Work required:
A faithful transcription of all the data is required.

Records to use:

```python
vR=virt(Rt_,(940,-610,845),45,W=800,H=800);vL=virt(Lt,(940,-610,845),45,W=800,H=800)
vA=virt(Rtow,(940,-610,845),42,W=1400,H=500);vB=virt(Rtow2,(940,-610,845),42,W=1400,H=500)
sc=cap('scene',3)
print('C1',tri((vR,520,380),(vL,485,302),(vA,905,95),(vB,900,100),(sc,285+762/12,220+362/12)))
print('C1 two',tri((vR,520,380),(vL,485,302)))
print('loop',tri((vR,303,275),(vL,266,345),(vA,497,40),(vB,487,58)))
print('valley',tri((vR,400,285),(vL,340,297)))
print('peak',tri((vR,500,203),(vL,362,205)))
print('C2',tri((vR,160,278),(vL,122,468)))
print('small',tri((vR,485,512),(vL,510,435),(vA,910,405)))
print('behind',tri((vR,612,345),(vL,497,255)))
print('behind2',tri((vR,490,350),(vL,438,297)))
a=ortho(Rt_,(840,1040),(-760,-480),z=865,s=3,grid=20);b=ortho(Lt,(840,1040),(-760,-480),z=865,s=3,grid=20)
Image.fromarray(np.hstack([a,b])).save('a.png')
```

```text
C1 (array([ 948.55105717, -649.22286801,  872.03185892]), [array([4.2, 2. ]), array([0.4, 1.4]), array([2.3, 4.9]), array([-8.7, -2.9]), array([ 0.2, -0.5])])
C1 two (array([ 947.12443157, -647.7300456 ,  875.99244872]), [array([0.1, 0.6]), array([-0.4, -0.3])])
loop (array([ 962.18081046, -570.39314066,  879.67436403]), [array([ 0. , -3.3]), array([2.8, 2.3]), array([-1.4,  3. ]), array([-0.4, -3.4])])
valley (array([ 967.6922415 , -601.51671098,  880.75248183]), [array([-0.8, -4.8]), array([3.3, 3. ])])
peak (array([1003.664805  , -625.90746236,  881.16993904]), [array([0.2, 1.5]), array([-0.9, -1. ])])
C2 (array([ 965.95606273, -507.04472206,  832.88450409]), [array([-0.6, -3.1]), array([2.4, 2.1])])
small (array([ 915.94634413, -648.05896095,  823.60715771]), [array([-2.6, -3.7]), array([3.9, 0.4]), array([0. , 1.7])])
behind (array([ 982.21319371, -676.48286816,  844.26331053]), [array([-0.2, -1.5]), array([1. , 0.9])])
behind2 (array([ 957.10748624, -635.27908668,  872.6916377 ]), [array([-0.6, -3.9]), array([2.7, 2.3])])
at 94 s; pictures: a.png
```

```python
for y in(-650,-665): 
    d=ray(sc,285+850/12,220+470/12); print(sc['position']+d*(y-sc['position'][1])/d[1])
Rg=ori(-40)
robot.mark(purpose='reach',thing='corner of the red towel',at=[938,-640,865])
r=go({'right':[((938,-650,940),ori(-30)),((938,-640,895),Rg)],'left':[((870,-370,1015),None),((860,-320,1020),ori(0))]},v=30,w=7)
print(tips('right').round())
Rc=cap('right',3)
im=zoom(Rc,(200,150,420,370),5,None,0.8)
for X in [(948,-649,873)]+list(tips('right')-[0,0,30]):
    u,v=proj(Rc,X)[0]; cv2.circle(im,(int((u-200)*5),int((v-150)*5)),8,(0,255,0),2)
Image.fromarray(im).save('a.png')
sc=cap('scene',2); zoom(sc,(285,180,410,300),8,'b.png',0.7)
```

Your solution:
```python
vR=virt(Rt_,(940,-610,845),45,W=800,H=800);vL=virt(Lt,(940,-610,845),45,W=800,H=800)
vA=virt(Rtow,(940,-610,845),42,W=1400,H=500);vB=virt(Rtow2,(940,-610,845),42,W=1400,H=500)
sc=cap('scene',3)
print('C1',tri((vR,520,380),(vL,485,302),(vA,905,95),(vB,900,100),(sc,285+762/12,220+362/12)))
print('C1 two',tri((vR,520,380),(vL,485,302)))
print('loop',tri((vR,303,275),(vL,266,345),(vA,497,40),(vB,487,58)))
print('valley',tri((vR,400,285),(vL,340,297)))
print('peak',tri((vR,500,203),(vL,362,205)))
print('C2',tri((vR,160,278),(vL,122,468)))
print('small',tri((vR,485,512),(vL,510,435),(vA,910,405)))
print('behind',tri((vR,612,345),(vL,497,255)))
print('behind2',tri((vR,490,350),(vL,438,297)))
a=ortho(Rt_,(840,1040),(-760,-480),z=865,s=3,grid=20);b=ortho(Lt,(840,1040),(-760,-480),z=865,s=3,grid=20)
Image.fromarray(np.hstack([a,b])).save('a.png')
```

```text
C1 (array([ 948.55105717, -649.22286801,  872.03185892]), [array([4.2, 2. ]), array([0.4, 1.4]), array([2.3, 4.9]), array([-8.7, -2.9]), array([ 0.2, -0.5])])
C1 two (array([ 947.12443157, -647.7300456 ,  875.99244872]), [array([0.1, 0.6]), array([-0.4, -0.3])])
loop (array([ 962.18081046, -570.39314066,  879.67436403]), [array([ 0. , -3.3]), array([2.8, 2.3]), array([-1.4,  3. ]), array([-0.4, -3.4])])
valley (array([ 967.6922415 , -601.51671098,  880.75248183]), [array([-0.8, -4.8]), array([3.3, 3. ])])
peak (array([1003.664805  , -625.90746236,  881.16993904]), [array([0.2, 1.5]), array([-0.9, -1. ])])
C2 (array([ 965.95606273, -507.04472206,  832.88450409]), [array([-0.6, -3.1]), array([2.4, 2.1])])
small (array([ 915.94634413, -648.05896095,  823.60715771]), [array([-2.6, -3.7]), array([3.9, 0.4]), array([0. , 1.7])])
behind (array([ 982.21319371, -676.48286816,  844.26331053]), [array([-0.2, -1.5]), array([1. , 0.9])])
behind2 (array([ 957.10748624, -635.27908668,  872.6916377 ]), [array([-0.6, -3.9]), array([2.7, 2.3])])
at 94 s; pictures: a.png
```

```python
for y in(-650,-665): 
    d=ray(sc,285+850/12,220+470/12); print(sc['position']+d*(y-sc['position'][1])/d[1])
Rg=ori(-40)
robot.mark(purpose='reach',thing='corner of the red towel',at=[938,-640,865])
r=go({'right':[((938,-650,940),ori(-30)),((938,-640,895),Rg)],'left':[((870,-370,1015),None),((860,-320,1020),ori(0))]},v=30,w=7)
print(tips('right').round())
Rc=cap('right',3)
im=zoom(Rc,(200,150,420,370),5,None,0.8)
for X in [(948,-649,873)]+list(tips('right')-[0,0,30]):
    u,v=proj(Rc,X)[0]; cv2.circle(im,(int((u-200)*5),int((v-150)*5)),8,(0,255,0),2)
Image.fromarray(im).save('a.png')
sc=cap('scene',2); zoom(sc,(285,180,410,300),8,'b.png',0.7)
```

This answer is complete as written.